Parkcrest alleges that on March 4, 2013 it entered into a contract with Defendant for the
construction of the Florida Avenue: New Affordable Housing Units (“the Project”) for the amount
of $11,288,000.00 R. Doc. 1, p. 3. During work on the Project, there were a number of delays
which Parkcrest argues were not in its control. As a result of these delays, Parkcrest states that on
April 10, 2015 HANO sent a Notice of Final Default and Termination to Parkcrest stating that
Parkcrest was in final default of the contract and terminating Parkcrest’s right to complete the
project. R. Doc. 1, p. 7. Parkcrest alleges that the delays HANO cited as the justification for the
notice of default were not attributable to Parkcrest. R. Doc. 21, p. 2. As such, arguing that it was
not in default, Parkcrest alleges that the termination was “for convenience” and therefore entitles
it to remuneration under its contract with HANO. R. Doc. 21, p. 3. Parkcrest has also alleged that
HANO has breached the contract. Id. HANO has filed a counterclaim alleging that the delays were
the sole fault of Parkcrest and seeking damages for the delays. R. Doc. 23. HANO also asserted
claims against Parkcrest that arose after a Takeover Agreement was executed with Liberty Mutual.

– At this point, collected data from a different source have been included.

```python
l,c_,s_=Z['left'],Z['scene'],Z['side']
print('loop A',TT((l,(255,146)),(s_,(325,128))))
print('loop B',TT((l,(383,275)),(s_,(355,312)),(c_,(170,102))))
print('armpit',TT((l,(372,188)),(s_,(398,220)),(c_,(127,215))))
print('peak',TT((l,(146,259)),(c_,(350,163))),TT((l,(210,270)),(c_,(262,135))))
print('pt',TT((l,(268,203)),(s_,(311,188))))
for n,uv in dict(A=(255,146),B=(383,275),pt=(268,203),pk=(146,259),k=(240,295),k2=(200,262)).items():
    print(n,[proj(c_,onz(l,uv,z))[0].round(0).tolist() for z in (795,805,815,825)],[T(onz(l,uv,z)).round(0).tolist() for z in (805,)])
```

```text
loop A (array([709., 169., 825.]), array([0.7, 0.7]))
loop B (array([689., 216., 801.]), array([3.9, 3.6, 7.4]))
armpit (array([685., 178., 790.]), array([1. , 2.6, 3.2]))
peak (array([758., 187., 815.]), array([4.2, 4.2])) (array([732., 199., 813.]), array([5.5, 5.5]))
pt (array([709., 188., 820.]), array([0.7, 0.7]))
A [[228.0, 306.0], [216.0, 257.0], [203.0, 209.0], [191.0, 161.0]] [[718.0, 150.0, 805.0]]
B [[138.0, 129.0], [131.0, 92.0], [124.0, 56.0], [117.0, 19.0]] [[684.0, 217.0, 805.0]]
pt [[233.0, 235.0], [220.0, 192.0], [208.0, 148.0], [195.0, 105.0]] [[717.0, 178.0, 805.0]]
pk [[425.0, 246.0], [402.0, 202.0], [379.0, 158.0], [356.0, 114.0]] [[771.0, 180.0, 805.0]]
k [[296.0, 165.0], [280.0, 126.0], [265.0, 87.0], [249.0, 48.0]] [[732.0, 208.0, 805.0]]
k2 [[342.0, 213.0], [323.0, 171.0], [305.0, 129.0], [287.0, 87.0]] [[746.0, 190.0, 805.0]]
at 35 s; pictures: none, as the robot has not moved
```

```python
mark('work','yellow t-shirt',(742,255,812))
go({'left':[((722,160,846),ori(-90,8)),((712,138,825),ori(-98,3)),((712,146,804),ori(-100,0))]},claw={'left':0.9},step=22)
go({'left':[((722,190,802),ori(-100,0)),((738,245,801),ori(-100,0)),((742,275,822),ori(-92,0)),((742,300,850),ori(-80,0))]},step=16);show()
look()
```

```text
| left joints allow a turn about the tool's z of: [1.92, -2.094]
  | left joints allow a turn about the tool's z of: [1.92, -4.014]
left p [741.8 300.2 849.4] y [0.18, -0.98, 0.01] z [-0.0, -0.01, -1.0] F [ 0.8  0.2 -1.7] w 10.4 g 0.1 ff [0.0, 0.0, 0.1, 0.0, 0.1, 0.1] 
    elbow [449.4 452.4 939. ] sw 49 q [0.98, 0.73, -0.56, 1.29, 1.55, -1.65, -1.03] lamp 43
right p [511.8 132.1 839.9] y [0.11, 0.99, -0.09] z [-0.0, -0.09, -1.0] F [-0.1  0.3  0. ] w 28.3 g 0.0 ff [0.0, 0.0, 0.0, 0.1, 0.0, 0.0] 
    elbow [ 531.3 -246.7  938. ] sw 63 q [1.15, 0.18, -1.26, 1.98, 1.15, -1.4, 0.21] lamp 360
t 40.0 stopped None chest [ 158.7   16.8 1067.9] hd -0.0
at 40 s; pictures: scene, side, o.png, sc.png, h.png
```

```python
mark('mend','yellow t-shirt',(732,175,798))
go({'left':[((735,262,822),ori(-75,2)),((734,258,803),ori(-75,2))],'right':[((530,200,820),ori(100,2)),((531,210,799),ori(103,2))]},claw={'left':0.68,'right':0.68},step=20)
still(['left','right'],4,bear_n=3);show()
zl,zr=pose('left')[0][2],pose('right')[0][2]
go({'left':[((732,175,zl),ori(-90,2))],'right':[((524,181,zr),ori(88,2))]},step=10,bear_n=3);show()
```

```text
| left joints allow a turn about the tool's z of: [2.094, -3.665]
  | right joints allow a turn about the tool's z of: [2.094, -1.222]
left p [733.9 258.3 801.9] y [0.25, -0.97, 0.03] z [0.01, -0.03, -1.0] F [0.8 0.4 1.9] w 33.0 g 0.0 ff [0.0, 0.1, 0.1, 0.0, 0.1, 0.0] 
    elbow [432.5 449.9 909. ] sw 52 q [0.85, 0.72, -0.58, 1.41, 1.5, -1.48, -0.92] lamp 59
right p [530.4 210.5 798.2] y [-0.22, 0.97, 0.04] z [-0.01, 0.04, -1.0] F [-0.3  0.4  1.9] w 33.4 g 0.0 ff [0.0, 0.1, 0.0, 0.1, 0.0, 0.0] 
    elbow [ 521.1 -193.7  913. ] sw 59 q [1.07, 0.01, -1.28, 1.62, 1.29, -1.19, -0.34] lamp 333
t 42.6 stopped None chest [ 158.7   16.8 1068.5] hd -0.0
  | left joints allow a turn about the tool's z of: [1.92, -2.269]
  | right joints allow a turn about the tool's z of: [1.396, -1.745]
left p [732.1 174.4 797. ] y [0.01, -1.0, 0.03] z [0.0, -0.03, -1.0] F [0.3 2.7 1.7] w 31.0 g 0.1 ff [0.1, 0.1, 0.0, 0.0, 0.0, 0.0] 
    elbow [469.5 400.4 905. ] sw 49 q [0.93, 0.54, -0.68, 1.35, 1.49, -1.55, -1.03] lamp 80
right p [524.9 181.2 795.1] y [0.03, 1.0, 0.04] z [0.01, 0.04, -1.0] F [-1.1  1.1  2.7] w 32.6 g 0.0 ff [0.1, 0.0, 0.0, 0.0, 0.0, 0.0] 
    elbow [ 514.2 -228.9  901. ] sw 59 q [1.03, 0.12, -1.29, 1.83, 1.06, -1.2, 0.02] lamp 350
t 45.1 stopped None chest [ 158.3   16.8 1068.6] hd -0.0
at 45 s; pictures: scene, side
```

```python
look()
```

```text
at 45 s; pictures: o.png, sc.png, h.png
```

On September 1, 2016, Liberty Mutual intervened and filed a separate complaint against
HANO. R. Doc. Liberty Mutual alleges that it issued a payment and performance bond in
connection with the Project pursuant to the Louisiana Public Works Act, La. R.S. 38:2216 and
2242. R. Doc. 32, p. 3. Liberty Mutual states that the bond named the Plaintiff as the principal and
the Defendant as obligee. Further, Liberty Mutual alleges that in June 2015 it executed a Takeover
Agreement 1 with the Defendant regarding the Project following the termination of Plaintiff from
the Project. Id. p. 5. As part of that agreement, Liberty Mutual retained the Plaintiff as the
“completion contractor” to carry out the contract work and to deal directly with the Defendant for
the remainder of the Project. However, after executing the Takeover Agreement, Liberty Mutual
argues that HANO immediately began violating the terms by: not making timely payments for
unpaid Project funds; failing to timely respond to change order proposals or finalize change orders;
failing to timely process pay applications and timely pay Liberty; timely issue punch lists; and did
not grant substantial completion for the project when it received Certificates of Completion and
Occupancy on November 18, 2015. Id. at p. 6-8. Thereafter, on June 29, 2016, Liberty Mutual
alleges that it was wrongfully terminated from the Project by HANO, who intended to complete
the punch lists items with a third-party contractor. As such, Liberty asserts claims of breach of
contract, bad faith breach of contract, and two counts of wrongful termination against HANO. Id.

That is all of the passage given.